No Byrd this year as I went up, hands open to receive what I have been longing for all these weeks, just a quick whisper of my name to let me know it was my turn. I still wept.



Friday, June 12, 2020

Space race

Black and white photograph of Mary Sherman Morgan from the 1950s. A woman with short hair and glasses.
Mary Sherman Morgan, circa 1950s
I've been doing a lot of Netflix binging in the last few months, in part because I've been so exhausted at the end of a day that I just collapse into a chair and let the images go past. #pandemic 

Having Crash with us has expanded our repertoire. This week, we've been watching the comedy Space Force. (I'm a space nerd, so have also lately dipped into The Expanse and Avenue Five. If it's set in space, I'll give it a spin.) Space Force cuts awfully close to the bone, what I might five years ago have considered satire now just replays the real news of the day.

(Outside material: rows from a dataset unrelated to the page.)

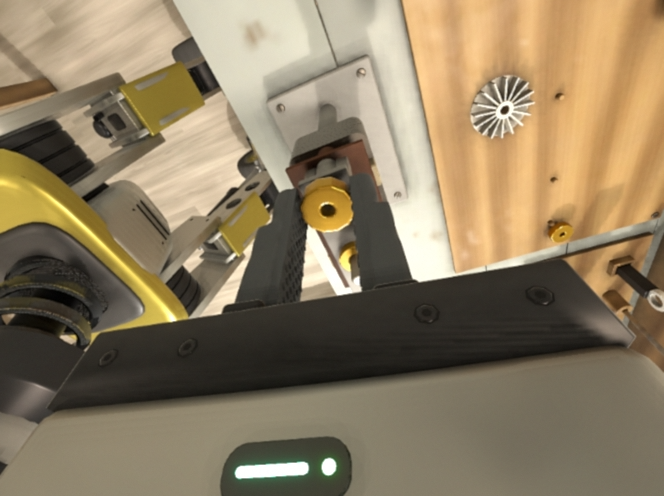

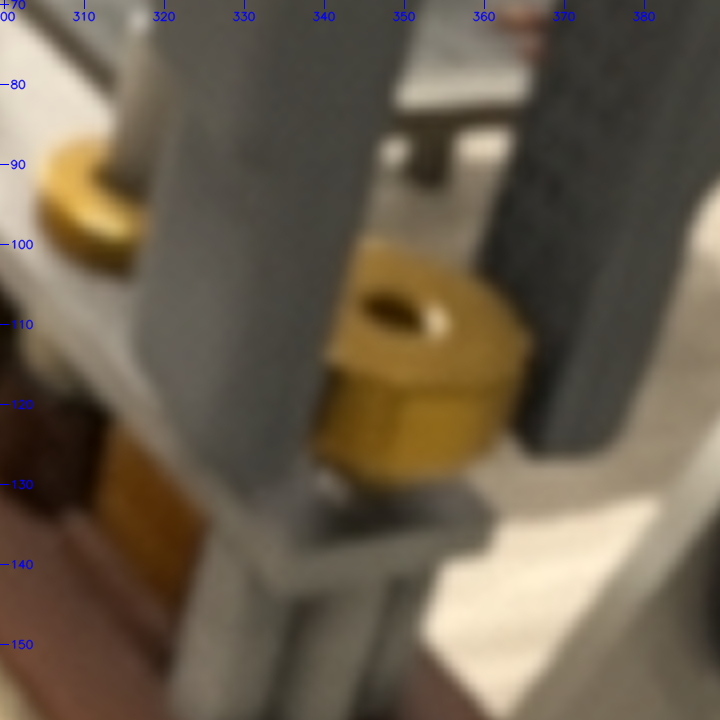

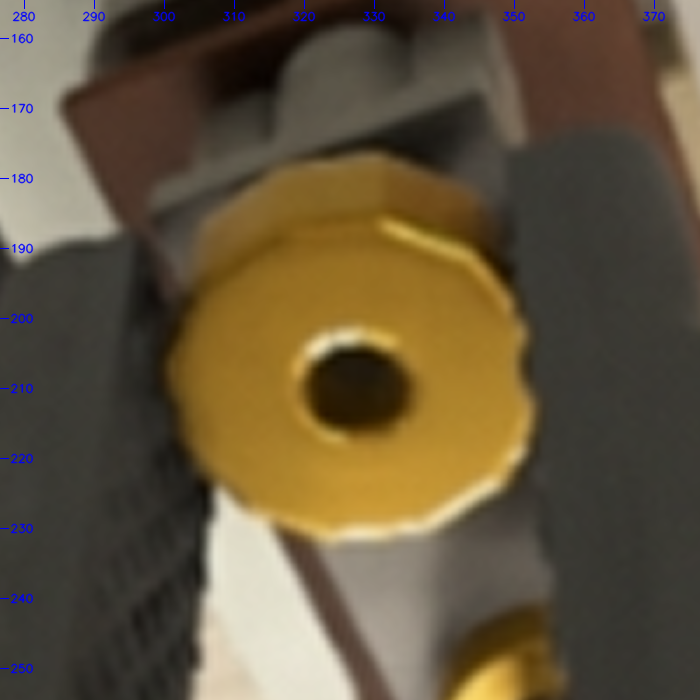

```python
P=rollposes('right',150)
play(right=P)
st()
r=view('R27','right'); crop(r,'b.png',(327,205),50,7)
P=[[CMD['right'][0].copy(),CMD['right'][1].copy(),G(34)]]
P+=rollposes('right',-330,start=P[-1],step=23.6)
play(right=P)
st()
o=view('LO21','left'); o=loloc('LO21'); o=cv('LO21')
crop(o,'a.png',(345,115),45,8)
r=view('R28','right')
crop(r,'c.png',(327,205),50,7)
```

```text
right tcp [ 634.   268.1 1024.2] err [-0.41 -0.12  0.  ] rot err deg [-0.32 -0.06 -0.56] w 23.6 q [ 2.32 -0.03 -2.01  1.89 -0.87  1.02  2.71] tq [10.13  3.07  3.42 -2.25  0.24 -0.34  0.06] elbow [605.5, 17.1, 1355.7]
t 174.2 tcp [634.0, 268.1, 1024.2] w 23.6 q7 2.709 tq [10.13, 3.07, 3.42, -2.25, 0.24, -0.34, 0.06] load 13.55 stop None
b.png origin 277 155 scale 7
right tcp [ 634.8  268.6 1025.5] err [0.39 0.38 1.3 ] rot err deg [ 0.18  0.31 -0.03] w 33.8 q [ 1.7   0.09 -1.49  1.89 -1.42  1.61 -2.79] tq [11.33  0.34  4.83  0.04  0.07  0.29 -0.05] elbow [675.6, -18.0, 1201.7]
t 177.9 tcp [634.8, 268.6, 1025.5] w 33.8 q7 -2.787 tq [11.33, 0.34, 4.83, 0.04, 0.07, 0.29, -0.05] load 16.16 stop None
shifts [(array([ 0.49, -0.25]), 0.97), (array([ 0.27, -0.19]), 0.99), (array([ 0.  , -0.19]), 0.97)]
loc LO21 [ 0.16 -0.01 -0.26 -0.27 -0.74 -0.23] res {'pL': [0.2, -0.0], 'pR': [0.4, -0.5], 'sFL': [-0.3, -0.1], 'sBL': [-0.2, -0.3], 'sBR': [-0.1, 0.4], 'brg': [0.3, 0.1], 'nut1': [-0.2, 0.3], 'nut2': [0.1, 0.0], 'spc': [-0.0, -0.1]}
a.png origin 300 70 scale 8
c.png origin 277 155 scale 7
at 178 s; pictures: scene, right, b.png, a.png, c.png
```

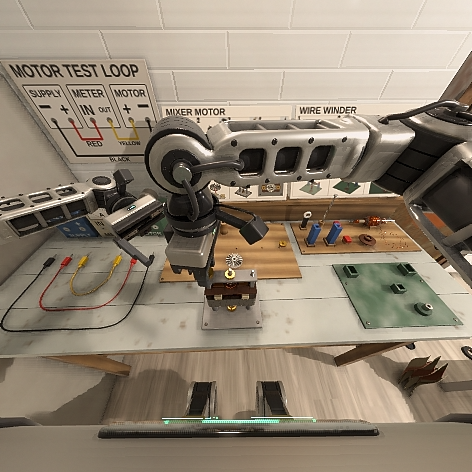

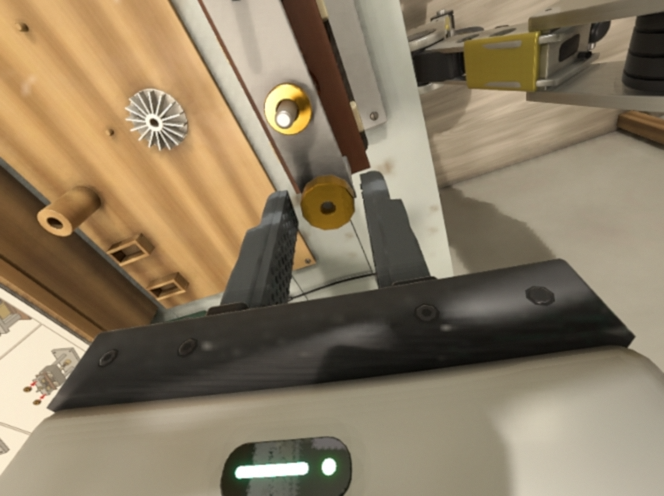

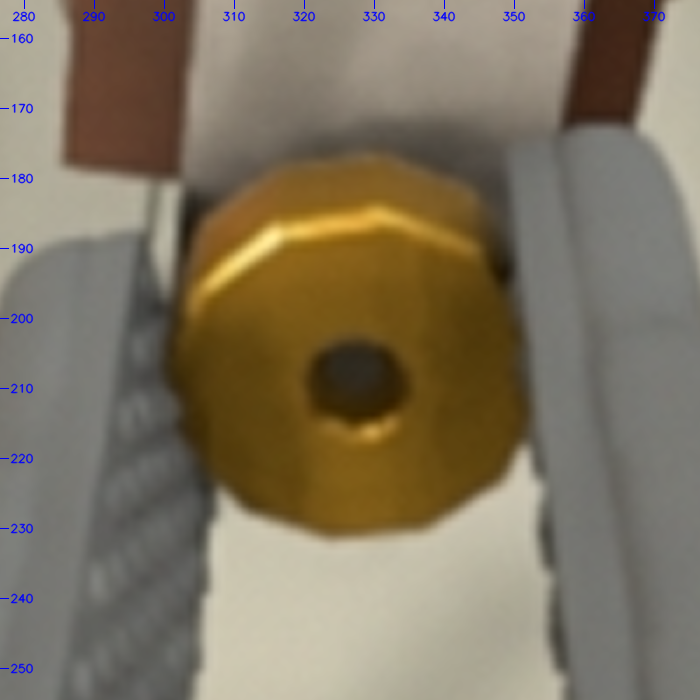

The last episode we watched featured character Edison Jaymes, a Goop-ish woman entrepreneur whose fuel is supposed to burn more completely and energetically, solving a problems she says, that the male scientists have been unable to.

 Spoiler. The fuel is a fake and they launch to the moon with the standard fuel.

What struck me about this is that this story line is also ripped from the news, but in real life, the fuel that the male scientists designed was the failure. In 1958, after a number of notable and embarrassing launch failures, chemist Mary Sherman Morgan designed the fuel (Hydyne) that would successfully carry the first US satellite to orbit.